On the equivalence of global quadratic growth condition and second-order sufficient condition

Abstract

The main purpose of this thesis is to study various properties of quadratically constrained quadratic programming problems. We concentrate on the existence of solutions and global second-order sufficient conditions for the quadratic problems. First, we study the existence of global solutions for general quadratic programming problems. With the tool of asymptotical directions of sets, we provide an alternative proof for the nonemptiness of intersection of a sequence of nested sets defined by a finite number of convex quadratic functions, which can be applied to show the existence results of the corresponding optimization problems. We also prove the existence of global solutions of the convex quadratic program with convex quadratic constraints by an analytic approach.
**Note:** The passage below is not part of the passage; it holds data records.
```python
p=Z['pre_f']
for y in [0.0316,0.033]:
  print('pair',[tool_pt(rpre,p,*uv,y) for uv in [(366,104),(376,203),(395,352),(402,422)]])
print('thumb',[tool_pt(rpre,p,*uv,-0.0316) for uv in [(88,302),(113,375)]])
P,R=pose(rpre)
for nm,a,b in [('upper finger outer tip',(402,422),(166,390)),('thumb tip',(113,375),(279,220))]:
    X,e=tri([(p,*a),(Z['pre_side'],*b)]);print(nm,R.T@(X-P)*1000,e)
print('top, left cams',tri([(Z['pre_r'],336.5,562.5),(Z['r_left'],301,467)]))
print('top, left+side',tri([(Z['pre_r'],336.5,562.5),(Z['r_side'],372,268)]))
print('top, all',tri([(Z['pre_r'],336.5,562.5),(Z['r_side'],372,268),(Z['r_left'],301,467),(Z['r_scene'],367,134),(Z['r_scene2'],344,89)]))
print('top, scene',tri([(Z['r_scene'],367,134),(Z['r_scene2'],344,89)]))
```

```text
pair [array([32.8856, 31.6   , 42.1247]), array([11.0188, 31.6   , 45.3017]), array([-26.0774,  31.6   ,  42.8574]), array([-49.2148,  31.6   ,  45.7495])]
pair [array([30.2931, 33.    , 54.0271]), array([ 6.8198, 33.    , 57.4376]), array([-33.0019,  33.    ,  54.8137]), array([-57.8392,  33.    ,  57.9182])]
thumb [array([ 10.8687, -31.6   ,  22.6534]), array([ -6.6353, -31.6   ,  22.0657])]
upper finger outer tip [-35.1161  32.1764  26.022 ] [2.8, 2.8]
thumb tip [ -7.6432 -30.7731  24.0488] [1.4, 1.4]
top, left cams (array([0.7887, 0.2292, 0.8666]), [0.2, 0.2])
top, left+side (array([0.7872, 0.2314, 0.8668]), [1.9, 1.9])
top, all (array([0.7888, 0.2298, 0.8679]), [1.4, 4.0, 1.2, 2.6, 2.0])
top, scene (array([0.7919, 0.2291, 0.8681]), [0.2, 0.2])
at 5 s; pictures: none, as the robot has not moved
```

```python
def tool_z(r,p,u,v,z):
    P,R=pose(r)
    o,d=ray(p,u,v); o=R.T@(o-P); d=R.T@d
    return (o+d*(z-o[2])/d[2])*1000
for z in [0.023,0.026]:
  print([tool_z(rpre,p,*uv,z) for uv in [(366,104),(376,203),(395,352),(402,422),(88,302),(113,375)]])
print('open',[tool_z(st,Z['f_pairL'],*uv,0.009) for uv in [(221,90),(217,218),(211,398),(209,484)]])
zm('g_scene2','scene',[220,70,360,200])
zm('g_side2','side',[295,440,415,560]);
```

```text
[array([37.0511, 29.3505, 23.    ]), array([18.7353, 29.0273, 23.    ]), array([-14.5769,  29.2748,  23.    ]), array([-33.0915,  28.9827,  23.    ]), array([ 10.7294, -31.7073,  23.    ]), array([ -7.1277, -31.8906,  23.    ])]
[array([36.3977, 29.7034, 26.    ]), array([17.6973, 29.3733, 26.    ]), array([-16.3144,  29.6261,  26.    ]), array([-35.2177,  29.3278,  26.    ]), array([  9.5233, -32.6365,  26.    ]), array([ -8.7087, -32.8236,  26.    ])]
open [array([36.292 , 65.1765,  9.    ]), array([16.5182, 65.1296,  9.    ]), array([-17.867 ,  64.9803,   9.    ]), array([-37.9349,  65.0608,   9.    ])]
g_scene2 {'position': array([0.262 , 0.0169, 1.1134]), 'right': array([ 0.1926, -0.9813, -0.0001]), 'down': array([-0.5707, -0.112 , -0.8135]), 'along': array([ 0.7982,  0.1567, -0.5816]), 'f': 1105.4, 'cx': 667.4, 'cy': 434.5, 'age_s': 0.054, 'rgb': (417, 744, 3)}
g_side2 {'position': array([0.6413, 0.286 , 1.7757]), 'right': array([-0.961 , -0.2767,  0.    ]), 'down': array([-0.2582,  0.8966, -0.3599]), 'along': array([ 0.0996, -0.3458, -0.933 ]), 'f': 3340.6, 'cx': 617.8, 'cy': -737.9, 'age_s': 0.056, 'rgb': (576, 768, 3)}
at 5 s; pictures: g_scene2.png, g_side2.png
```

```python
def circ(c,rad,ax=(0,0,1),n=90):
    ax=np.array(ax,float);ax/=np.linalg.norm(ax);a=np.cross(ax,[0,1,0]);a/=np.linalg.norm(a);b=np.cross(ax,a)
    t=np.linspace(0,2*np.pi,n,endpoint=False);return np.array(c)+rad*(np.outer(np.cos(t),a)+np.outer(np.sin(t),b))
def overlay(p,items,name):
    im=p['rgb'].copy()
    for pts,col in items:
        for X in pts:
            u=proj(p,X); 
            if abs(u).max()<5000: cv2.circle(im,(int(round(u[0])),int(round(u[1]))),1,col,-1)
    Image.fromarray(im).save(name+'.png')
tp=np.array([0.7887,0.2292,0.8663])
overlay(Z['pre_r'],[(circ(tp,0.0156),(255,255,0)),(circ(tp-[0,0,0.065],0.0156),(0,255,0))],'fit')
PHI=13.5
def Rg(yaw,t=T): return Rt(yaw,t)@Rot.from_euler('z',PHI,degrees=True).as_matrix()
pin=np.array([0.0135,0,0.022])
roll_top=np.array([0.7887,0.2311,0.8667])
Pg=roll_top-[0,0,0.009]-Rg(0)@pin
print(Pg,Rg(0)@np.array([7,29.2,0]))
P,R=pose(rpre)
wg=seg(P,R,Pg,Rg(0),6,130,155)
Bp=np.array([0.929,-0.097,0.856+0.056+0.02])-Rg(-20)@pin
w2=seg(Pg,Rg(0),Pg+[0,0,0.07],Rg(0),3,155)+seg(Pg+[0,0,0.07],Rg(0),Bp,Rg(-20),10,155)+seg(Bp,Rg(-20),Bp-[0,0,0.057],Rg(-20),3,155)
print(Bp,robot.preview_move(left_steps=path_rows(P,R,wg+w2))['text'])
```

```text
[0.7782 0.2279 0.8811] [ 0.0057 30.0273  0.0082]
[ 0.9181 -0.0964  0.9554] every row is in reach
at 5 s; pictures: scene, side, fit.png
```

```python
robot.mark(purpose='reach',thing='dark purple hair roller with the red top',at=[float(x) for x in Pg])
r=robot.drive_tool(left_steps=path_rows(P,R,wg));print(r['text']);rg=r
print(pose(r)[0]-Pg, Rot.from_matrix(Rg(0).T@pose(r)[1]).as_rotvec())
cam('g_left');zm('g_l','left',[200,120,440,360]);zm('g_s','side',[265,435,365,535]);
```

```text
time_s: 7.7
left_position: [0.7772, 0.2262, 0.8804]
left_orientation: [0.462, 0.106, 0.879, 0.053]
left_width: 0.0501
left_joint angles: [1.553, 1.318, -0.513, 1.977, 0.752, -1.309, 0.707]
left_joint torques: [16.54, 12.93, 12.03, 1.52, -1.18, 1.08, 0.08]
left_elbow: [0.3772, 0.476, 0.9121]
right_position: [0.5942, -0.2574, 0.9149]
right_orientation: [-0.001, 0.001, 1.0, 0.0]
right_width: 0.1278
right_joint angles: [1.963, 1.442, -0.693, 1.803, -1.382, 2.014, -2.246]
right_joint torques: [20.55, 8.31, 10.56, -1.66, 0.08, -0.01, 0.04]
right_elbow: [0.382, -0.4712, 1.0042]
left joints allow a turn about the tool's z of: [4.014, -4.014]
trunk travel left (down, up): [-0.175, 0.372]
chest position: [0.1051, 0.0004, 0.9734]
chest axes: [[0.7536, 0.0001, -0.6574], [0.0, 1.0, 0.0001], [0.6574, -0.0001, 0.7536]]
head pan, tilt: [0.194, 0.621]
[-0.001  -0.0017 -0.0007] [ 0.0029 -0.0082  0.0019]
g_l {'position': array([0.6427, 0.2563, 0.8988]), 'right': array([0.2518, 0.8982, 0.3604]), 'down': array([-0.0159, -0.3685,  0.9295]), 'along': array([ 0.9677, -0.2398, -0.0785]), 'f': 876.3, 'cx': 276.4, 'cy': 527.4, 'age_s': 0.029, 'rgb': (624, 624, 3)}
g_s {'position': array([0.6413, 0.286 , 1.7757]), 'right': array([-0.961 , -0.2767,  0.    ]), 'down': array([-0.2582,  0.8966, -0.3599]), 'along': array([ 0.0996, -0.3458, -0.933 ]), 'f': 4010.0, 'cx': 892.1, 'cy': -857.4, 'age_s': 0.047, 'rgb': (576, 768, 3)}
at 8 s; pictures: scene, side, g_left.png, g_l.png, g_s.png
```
Next, we study the global quadratic growth condition and the global second-order sufficient condition for the quadratic programming problems. By formulating the problem in the form of minimizing a maximum function of a finite number of quadratic functions, we study the relation between the global quadratic growth condition and the global second-order sufficient condition for the maximum function. As is shown, the global second-order sufficient condition implies the global quadratic growth condition. But the reverse implication is in general not true. We show that, when the solution set is a singleton and the number of quadratic term is 2, the reverse implication holds. For the homogeneous quadratic case, these two are equivalent. We then apply the corresponding results to the constrained optimization problem in standard form. Finally, we investigate the fractional programming problems. We present the S-lemma for the fractional functions. We also obtain the attainability property of various types of fractional programming problems.